接続クラスターを新しい所有者に移譲するには、OpenShift Cluster Manager でクラスターの移譲を開始した後に、クラスターのプルシークレットを新しい所有者のプルシークレットに更新する必要があります。プルシークレットは、移譲プロセスの開始後 5 日以内に更新する必要があります。更新しないと、OpenShift Cluster Manager からプロセスを最初からやり直す必要があります。

重要

4.7.4 より前のバージョンの OpenShift Container Platform を使用するクラスターでは、クラスターリソースは新しいプルシークレットに調整する必要があります。これにより、クラスターのユーザービリティーが一時的に制限される可能性があります。これは、プルシークレットを更新すると、Machine Config オペレーターがノードをドレインし、変更を適用して、ノードのコードを解除するために発生します。

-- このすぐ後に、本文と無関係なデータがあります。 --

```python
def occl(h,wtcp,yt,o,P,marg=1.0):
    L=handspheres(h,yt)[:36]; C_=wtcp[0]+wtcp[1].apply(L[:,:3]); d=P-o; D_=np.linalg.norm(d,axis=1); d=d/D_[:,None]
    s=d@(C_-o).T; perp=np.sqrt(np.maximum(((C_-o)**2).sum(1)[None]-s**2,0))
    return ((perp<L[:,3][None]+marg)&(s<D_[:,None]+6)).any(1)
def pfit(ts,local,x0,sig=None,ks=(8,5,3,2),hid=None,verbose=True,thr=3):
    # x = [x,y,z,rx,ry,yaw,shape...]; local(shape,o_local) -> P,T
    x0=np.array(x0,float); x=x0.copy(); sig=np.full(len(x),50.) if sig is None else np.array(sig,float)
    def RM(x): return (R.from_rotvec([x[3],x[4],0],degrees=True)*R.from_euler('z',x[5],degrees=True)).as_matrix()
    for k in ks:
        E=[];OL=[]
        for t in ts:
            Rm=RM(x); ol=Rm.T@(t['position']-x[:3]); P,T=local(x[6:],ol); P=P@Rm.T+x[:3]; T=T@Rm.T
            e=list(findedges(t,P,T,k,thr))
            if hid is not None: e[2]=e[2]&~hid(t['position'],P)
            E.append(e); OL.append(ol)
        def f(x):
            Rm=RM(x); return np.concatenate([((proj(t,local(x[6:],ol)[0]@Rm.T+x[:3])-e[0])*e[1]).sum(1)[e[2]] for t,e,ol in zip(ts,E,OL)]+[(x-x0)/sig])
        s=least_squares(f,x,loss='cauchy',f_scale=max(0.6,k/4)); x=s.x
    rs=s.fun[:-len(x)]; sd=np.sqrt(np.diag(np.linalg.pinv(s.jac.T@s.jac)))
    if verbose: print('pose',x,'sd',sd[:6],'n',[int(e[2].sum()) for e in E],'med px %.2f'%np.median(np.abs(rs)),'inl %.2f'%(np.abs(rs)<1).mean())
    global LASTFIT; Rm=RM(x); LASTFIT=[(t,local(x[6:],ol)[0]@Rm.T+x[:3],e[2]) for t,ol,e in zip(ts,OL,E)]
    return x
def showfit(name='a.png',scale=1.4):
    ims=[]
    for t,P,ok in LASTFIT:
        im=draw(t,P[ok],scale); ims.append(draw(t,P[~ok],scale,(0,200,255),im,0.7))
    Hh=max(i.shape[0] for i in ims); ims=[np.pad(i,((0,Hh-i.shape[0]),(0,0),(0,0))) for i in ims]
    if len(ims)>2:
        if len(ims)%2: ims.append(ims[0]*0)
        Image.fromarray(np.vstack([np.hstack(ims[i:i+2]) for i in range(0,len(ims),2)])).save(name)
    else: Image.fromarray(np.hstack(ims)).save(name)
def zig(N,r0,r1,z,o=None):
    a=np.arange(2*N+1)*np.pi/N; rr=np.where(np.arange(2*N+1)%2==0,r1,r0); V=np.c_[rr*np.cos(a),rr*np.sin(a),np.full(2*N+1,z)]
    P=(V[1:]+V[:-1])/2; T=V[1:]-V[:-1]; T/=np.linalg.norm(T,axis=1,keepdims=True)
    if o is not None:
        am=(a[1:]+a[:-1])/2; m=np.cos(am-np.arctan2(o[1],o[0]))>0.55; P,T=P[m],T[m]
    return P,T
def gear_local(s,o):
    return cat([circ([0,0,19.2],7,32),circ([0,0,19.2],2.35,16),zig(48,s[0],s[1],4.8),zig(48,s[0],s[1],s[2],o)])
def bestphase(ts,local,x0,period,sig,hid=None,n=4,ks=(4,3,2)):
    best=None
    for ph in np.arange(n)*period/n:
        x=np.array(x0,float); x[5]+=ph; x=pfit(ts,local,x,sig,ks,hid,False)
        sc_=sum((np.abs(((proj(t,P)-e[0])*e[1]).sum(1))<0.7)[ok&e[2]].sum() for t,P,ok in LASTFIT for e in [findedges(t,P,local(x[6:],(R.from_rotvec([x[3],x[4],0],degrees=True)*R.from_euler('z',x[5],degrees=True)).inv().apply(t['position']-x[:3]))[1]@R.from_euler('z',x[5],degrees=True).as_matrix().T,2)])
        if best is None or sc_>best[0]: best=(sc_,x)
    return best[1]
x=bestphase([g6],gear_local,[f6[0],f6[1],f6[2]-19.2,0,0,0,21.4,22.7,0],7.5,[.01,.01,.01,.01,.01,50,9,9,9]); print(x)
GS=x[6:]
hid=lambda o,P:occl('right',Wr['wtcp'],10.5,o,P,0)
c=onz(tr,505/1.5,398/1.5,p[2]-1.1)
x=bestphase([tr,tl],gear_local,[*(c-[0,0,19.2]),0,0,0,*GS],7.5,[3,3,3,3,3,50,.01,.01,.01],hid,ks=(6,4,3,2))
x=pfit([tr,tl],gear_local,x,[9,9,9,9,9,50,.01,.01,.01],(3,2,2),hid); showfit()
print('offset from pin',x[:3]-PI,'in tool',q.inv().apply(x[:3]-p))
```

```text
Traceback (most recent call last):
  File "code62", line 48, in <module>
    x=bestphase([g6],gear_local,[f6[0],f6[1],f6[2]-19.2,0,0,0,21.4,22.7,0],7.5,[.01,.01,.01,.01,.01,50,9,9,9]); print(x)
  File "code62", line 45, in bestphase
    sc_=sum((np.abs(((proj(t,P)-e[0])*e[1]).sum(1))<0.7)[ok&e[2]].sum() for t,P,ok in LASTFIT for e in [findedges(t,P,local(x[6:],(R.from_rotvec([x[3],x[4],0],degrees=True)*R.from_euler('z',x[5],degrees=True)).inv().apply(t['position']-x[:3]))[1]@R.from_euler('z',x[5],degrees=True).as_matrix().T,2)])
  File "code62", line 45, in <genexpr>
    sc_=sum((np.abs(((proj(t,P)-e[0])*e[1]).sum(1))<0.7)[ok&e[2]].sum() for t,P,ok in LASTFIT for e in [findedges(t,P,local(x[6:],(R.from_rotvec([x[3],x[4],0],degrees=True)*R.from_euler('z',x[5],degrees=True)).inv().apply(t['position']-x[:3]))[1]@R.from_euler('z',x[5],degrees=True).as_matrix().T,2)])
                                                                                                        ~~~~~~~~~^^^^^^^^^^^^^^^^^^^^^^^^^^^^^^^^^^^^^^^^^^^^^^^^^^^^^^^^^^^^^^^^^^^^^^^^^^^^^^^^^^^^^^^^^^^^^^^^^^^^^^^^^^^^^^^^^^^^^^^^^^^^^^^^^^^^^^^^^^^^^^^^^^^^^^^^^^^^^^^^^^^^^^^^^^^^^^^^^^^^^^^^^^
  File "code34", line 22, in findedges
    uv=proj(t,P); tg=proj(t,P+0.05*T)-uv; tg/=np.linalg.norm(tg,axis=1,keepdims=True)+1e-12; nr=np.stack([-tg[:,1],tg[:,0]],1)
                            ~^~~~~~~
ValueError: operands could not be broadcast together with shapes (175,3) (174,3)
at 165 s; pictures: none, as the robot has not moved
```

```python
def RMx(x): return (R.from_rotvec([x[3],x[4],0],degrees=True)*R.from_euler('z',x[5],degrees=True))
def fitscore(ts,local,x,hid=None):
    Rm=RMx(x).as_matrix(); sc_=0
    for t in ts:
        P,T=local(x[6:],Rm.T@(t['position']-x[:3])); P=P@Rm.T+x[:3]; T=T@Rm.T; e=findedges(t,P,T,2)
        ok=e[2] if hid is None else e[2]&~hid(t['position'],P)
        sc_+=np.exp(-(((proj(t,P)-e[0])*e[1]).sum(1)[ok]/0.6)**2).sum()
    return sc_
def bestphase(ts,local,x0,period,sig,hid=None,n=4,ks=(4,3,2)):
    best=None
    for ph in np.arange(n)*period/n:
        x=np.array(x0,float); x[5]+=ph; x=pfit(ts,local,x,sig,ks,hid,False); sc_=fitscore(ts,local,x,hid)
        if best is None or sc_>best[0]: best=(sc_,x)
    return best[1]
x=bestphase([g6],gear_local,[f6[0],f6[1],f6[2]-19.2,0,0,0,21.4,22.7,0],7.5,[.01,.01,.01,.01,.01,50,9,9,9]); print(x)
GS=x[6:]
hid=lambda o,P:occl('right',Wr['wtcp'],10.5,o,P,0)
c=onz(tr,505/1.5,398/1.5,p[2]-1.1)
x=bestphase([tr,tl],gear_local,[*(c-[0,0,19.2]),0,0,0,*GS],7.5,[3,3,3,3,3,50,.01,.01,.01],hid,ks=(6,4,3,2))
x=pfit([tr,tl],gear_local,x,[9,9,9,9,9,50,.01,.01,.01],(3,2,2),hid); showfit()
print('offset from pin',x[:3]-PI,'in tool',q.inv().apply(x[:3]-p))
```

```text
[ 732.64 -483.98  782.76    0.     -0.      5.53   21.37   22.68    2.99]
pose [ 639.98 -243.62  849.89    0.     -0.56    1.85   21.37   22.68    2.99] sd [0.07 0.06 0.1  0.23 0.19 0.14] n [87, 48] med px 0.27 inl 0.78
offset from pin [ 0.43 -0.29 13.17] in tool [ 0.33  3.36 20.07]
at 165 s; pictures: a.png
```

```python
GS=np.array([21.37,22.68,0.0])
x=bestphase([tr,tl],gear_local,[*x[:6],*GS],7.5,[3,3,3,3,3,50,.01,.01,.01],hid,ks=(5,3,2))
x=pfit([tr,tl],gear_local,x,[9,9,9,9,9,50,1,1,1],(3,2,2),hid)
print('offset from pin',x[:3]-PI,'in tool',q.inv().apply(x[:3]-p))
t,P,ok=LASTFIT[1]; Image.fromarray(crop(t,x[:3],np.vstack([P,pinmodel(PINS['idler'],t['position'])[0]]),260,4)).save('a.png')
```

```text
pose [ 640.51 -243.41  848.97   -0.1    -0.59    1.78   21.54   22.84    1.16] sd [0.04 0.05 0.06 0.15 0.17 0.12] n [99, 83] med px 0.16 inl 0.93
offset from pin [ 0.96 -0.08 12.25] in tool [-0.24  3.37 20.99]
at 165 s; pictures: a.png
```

これは、OpenShift Container Platform バージョン 4.7.4 以降を使用するクラスターには影響しません。プルシークレットを変更しても、ノードのドレインまたはリブートは発生しません。

前提条件

  • OpenShift Container Platform クラスター
  • OpenShift Cluster Manager のクラスターの所有者または組織管理者権限を持つ Red Hat ログイン
  • cluster-admin ロールを持つユーザーとしてクラスターにアクセスできる。クラスターロールについての詳細は、OpenShift Container Platform ドキュメントの 認証および認可 を参照してください。
  • クラスターの所有権の移譲が、過去 5 日間以内に OpenShift Cluster Manager で開始されている。

手順

  1. クラスターの所有権を引き継ぐユーザー (ターゲットアカウント) として、以下を実行します。

    1. OpenShift Cluster Manager にログインします。
    2. Downloads ページの Tokens セクションから、プルシークレットをダウンロードまたはコピーします。

      重要

      プルシークレットは共有しないでください。プルシークレットはパスワードのように扱う必要があります。

  2. OpenShift Cluster Manager からダウンロードしたプルシークレットを使用して、以下のコマンドを実行し、クラスターのプルシークレットを変更します。

    # oc set data secret/pull-secret -n openshift-config --from-file=.dockerconfigjson=pull-secret.txt

    シークレットがまだ作成されていない場合は、以下のコマンドを実行してシークレットを作成します。

    # oc create secret generic pull-secret -n openshift-config --type=kubernetes.io/dockerconfigjson --from-file=.dockerconfigjson=/path/to/downloaded/pull-secret

これにより、クラスターにある全ノードの更新が始まります。このとき、クラスターのサイズに応じて多少時間がかかる場合があります。

検証手順

クラスターの新しい所有者として OpenShift Cluster Manager にログインします。クラスターの Overview で以下の詳細を確認して、移譲が正常に行われたことを確認できます。

  • DetailsOwner が更新されました。
  • Cluster history には、移動の詳細が表示されます。

クラスターが別の組織に移譲されていた場合は、その組織にログインして更新を確認できます。クラスターはターゲットの Red Hat アカウントのクラスター一覧に表示されるようになり、以前の Red Hat アカウントのクラスター一覧から削除されます。

この移動は、OpenShift Cluster Manager が新規プルシークレットを使用してクラスターから Telemetry データを受け取ると完了します。